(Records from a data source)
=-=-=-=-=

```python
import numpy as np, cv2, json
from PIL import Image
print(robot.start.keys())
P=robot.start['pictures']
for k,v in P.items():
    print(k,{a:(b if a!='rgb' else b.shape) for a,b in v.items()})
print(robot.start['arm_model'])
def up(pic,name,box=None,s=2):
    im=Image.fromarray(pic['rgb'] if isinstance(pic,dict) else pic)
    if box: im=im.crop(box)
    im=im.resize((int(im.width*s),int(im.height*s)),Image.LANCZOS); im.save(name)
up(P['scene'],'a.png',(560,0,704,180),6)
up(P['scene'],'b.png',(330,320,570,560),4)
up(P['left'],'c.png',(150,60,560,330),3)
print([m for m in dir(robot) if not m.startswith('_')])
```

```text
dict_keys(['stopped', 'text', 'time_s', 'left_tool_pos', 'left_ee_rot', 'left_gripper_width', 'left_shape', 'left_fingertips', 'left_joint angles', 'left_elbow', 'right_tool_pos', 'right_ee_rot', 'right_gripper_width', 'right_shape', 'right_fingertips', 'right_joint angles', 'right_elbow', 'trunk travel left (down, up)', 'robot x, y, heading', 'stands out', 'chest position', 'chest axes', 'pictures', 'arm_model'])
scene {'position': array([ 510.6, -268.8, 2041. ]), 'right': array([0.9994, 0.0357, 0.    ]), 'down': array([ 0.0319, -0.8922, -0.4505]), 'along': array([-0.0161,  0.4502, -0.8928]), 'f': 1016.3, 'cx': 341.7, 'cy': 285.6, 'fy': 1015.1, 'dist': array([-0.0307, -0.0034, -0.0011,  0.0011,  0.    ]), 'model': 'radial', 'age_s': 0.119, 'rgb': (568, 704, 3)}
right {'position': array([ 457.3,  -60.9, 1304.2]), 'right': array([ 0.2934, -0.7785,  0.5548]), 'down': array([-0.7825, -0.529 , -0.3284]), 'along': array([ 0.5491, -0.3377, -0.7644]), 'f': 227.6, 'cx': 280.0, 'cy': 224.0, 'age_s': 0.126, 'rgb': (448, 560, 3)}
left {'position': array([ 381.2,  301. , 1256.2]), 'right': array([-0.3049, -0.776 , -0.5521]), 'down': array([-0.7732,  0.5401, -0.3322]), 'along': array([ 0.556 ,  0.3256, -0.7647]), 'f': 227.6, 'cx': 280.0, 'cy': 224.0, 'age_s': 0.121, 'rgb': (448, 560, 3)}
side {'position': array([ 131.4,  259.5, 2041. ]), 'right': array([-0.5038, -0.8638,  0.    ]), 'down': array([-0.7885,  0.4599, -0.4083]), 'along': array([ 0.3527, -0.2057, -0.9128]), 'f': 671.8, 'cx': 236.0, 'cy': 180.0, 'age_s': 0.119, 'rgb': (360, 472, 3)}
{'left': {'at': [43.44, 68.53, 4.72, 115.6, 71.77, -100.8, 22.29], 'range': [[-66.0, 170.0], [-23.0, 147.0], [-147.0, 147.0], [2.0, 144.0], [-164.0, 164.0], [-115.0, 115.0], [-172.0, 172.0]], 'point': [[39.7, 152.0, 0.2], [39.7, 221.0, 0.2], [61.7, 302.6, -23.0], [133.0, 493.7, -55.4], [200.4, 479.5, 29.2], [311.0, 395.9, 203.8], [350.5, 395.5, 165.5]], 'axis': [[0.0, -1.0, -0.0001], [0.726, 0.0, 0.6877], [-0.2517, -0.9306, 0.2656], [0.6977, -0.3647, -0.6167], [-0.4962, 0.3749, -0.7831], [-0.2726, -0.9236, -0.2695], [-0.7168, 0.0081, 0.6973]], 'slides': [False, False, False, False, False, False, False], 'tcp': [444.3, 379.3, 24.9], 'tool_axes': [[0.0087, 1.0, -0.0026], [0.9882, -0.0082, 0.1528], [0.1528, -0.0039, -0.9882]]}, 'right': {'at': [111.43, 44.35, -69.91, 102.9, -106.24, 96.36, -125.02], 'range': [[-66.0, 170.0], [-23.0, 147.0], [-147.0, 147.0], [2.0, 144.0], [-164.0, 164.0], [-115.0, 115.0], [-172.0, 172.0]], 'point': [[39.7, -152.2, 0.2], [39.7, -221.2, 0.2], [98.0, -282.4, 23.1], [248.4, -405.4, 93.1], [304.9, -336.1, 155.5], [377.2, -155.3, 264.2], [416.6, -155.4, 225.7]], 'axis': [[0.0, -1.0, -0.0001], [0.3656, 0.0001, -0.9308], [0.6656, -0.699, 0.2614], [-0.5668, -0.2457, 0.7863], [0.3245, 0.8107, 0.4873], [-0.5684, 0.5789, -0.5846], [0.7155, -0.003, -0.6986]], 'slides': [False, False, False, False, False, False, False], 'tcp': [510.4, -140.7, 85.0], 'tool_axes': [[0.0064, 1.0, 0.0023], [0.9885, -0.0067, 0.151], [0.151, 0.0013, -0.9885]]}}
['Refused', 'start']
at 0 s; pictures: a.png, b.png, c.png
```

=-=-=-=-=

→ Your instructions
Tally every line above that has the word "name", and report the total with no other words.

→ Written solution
2